Incorporating Stakeholders into the Just Transition Process
It is not just high-carbon industry workers who are at risk of being left behind in the decarbonisation transition, but other key stakeholders such as informal workers within their communities, countries and regions, who rely on the revenue, job opportunities and infrastructure indirectly linked to carbon-based industries. This is a particular challenge in coal-dependent regions such as Asia-Pacific, where informal workers account for 68% of the regional workforce and two of the world’s total informal workforce. To overcome these challenges, robust community engagement must be the backbone for a just transition to take place. Without stakeholder input, a company cannot effectively understand the context of its operations, gain stakeholder buy-in, provide the correct resources or create impactful policies. The transition towards a low-carbon economy is an opportunity for businesses to rethink their decision-making process and step-up stakeholder engagement to build lasting corporate and community resilience. Companies must ask themselves if their current transition to a low-carbon economy includes vulnerable stakeholder considerations for a just or regenerative transition.

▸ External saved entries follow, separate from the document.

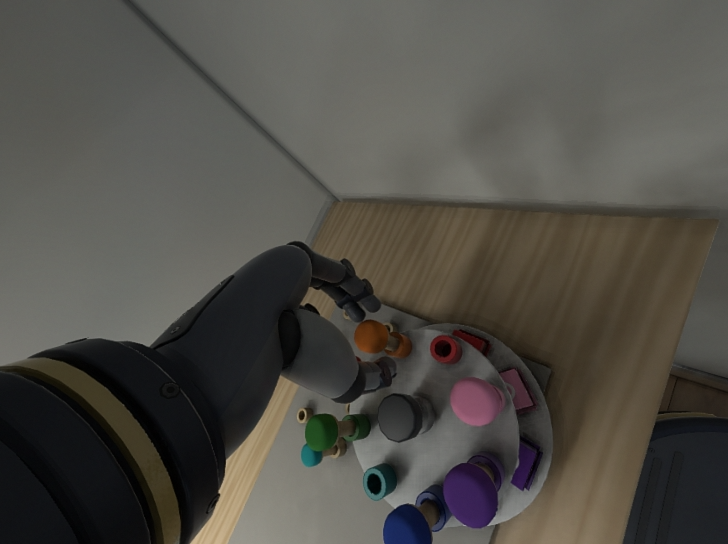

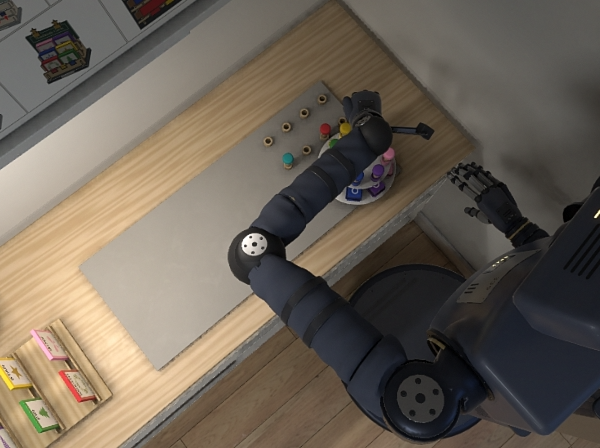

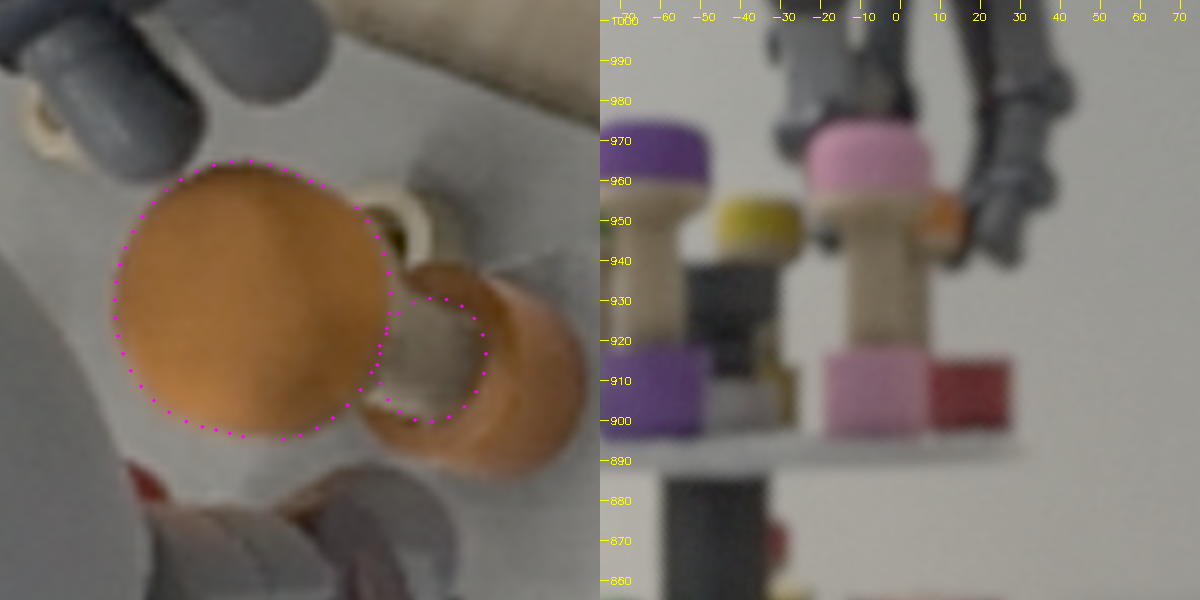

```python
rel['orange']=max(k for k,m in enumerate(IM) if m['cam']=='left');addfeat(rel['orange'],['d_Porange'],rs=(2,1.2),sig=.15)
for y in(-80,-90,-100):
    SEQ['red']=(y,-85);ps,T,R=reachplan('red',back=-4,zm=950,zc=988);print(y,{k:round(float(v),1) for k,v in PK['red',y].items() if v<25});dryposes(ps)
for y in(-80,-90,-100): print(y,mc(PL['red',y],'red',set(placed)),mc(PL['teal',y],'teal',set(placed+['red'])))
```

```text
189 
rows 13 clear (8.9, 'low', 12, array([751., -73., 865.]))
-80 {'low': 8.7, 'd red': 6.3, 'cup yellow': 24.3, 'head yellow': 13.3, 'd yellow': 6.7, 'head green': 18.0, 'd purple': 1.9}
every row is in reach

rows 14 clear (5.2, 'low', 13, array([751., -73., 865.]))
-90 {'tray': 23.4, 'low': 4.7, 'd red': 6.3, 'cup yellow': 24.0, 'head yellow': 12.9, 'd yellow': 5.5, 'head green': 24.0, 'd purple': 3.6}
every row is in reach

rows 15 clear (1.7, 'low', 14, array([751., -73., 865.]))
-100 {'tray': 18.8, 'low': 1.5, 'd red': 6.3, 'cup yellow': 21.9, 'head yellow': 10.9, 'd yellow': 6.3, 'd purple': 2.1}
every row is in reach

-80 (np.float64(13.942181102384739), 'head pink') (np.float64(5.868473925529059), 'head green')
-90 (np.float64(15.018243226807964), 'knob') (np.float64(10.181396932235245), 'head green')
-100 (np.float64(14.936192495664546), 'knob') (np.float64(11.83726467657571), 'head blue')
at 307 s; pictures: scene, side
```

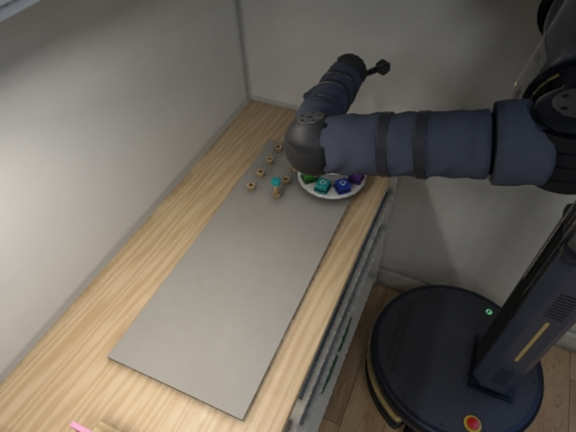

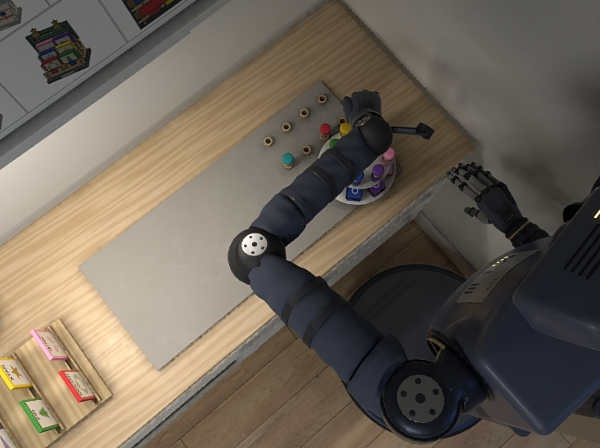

Closing the Climate Finance Gap
Financing the transition to low-carbon systems will take collaboration and concerted efforts among parties, including states, multilateral agencies and corporate players. During COP15 (2009), developed countries pledged to mobilise $100 billion a year by 2020, to support climate change mitigation efforts of developing countries. This target was not met and analysts argue that even that amount would be insufficient to meet Paris Agreement goals. While states play a large facilitation and policy role in closing the finance gap, companies can play their part, by analysing how procurement decisions, power purchasing agreements and overall purchasing practices may amplify positive impacts in under-resourced communities. While this may seem like a daunting task, interventions such as training programmes and funding local incubator challenges can position companies to drive climate innovation and increase resilience in the most vulnerable areas of their operations. Additionally, companies can advocate for policies that support climate transition efforts, and align their political contributions to this end.

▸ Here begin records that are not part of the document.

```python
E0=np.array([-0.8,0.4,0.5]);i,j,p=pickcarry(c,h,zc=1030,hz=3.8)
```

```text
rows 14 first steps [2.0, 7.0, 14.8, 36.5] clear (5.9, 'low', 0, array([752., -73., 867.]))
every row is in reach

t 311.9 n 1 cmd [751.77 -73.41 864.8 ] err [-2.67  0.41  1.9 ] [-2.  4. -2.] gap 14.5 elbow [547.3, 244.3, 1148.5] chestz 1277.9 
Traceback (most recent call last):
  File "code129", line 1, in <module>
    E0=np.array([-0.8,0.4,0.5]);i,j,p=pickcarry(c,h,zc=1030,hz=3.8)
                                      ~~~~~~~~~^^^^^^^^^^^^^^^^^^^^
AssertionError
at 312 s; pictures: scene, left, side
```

The transition towards a low-carbon economy presents a pivotal opportunity to leverage the power of business as a force for good. To make the most of this opportunity, we have introduced three key elements to consider when starting or assessing your just transition process: 1) including social considerations in environmental risk mitigation planning, 2) maintaining meaningful stakeholder engagement through the process, and 3) contributing to closing the climate finance gap. Delivering on the promise of a sustainable future, requires that businesses take their role seriously in including those from historically disadvantaged or otherwise marginalised communities to participate in new opportunities.
 Business for Societal Impact (B4SI), part of Corporate Citizenship, hosted its annual conference in November 2021. During this event, a survey asked participants their perception of a just transition.